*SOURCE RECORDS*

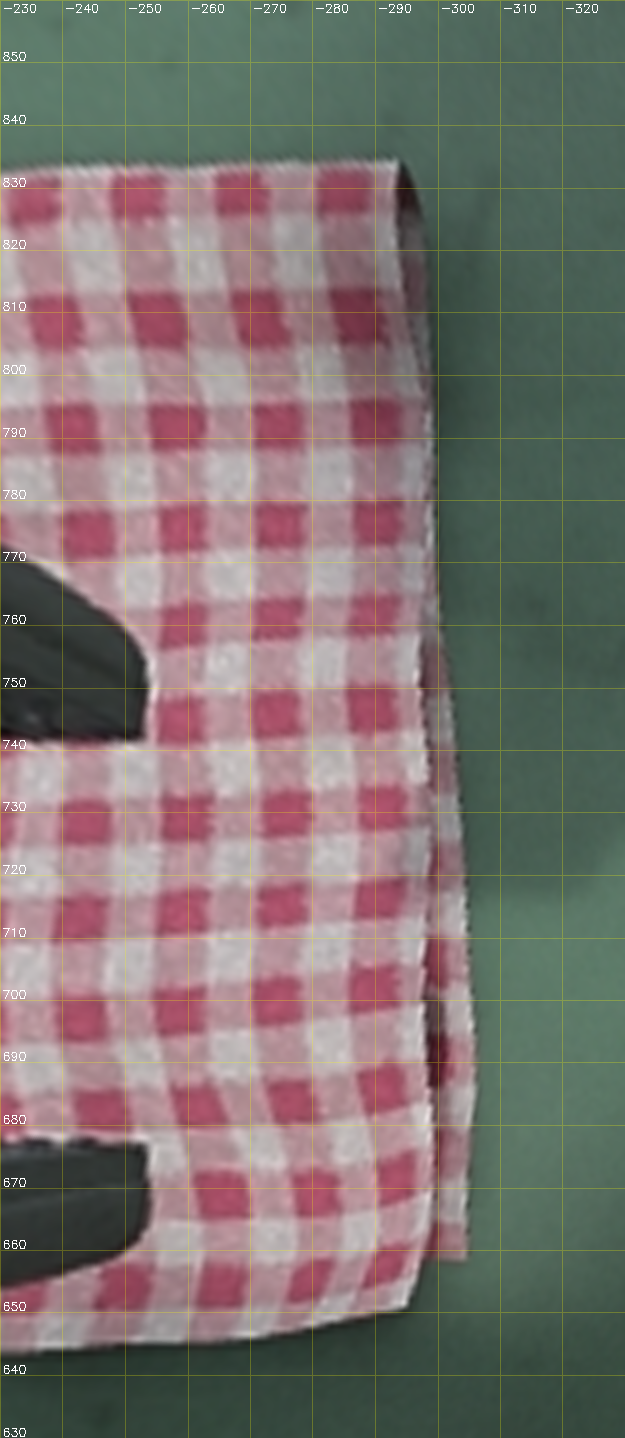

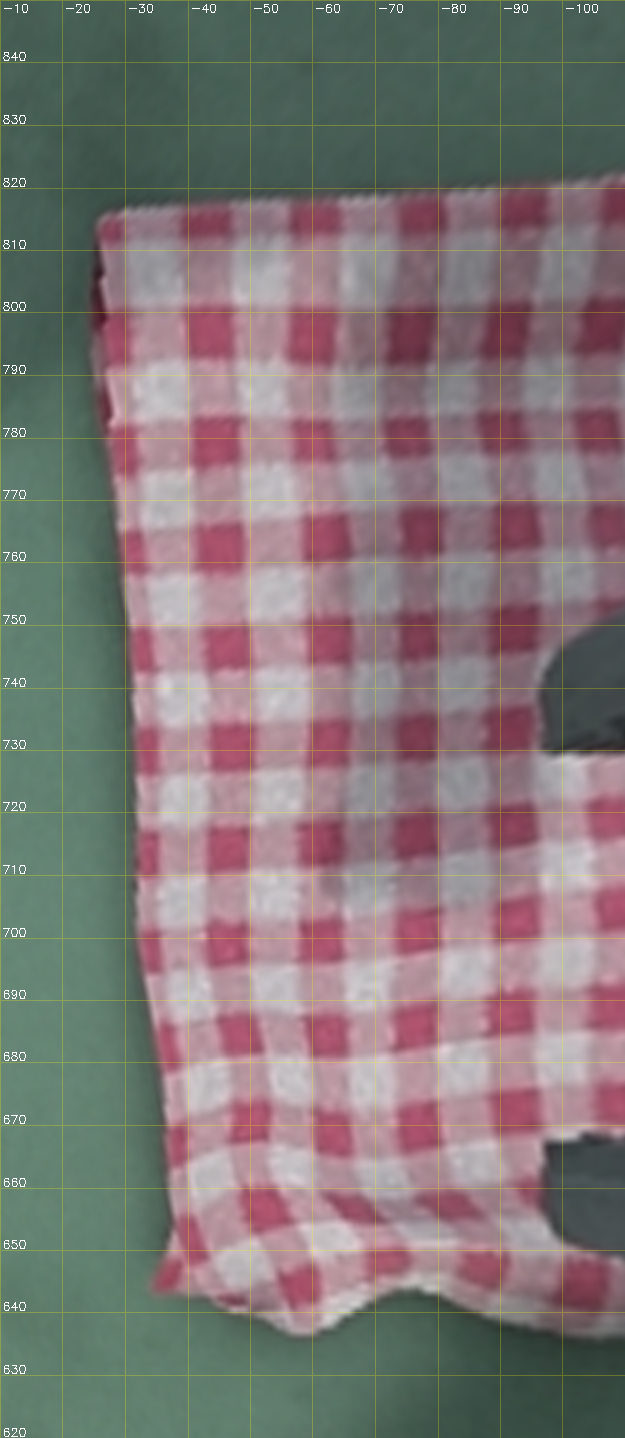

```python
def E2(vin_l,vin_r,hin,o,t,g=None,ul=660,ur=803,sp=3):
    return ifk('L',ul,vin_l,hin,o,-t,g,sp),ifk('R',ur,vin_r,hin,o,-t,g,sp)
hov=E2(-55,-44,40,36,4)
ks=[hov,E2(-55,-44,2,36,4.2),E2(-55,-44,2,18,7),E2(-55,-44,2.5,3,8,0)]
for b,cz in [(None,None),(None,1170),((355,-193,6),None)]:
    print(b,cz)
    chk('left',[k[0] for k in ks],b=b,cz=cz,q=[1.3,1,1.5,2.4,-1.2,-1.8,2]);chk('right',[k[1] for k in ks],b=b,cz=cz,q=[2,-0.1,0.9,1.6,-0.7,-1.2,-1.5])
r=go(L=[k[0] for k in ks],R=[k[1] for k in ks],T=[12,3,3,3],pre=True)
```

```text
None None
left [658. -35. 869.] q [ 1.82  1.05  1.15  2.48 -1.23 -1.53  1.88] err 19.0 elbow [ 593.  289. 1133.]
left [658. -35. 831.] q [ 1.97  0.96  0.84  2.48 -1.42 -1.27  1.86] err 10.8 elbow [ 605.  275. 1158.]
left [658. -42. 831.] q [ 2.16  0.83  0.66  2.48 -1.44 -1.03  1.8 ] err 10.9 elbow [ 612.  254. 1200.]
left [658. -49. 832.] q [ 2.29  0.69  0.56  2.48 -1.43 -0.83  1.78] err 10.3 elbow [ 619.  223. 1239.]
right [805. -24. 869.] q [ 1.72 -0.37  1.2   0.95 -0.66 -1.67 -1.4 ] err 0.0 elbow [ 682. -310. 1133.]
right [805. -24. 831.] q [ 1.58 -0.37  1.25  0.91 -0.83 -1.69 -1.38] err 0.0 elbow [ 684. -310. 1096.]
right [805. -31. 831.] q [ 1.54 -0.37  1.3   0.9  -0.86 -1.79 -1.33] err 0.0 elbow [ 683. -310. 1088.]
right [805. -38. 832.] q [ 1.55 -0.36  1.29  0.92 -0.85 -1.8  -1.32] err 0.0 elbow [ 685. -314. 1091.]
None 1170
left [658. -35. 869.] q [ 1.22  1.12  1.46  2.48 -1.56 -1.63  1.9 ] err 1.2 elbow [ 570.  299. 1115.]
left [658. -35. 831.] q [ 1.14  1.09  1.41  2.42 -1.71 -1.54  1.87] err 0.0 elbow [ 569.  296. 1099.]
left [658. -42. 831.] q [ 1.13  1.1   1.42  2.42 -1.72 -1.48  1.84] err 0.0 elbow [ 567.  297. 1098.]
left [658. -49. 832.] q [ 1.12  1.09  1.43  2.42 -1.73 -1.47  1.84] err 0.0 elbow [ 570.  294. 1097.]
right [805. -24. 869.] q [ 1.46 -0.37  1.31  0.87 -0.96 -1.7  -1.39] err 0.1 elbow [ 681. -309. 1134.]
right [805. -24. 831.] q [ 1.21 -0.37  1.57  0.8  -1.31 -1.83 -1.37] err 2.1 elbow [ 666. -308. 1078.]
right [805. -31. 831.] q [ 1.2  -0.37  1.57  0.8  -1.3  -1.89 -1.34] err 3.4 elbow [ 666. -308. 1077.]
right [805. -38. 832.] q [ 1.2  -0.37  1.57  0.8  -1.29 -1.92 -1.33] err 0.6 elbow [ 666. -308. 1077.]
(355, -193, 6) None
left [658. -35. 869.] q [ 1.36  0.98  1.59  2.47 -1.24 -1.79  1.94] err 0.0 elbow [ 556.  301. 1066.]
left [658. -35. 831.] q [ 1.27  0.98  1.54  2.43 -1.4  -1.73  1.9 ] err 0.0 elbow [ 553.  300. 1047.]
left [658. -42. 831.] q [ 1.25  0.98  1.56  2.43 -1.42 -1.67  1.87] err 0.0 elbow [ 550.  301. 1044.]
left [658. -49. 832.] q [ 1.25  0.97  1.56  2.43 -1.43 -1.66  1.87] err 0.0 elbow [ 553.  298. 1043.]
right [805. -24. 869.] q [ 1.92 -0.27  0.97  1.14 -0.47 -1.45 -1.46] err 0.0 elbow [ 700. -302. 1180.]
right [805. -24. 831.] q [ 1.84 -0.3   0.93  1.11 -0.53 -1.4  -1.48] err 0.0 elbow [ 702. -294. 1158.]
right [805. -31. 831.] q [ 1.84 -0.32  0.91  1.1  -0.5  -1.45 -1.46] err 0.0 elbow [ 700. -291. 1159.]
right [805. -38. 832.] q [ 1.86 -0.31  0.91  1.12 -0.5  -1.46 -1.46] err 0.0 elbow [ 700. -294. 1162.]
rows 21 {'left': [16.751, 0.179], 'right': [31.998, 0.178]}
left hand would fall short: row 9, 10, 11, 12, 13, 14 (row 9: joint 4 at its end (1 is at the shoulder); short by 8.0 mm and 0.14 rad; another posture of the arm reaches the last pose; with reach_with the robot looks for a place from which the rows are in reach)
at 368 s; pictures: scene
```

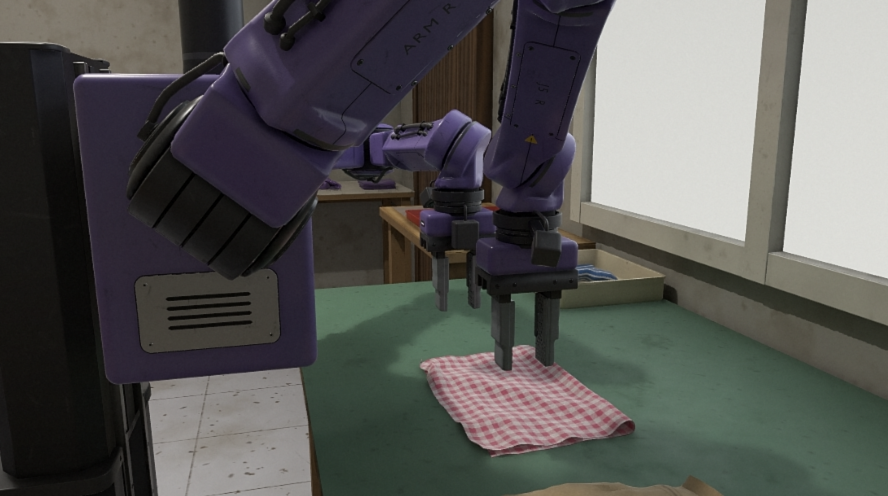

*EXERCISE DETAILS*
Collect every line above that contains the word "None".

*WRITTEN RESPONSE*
def E2(vin_l,vin_r,hin,o,t,g=None,ul=660,ur=803,sp=3):
for b,cz in [(None,None),(None,1170),((355,-193,6),None)]:
None None
None 1170
(355, -193, 6) None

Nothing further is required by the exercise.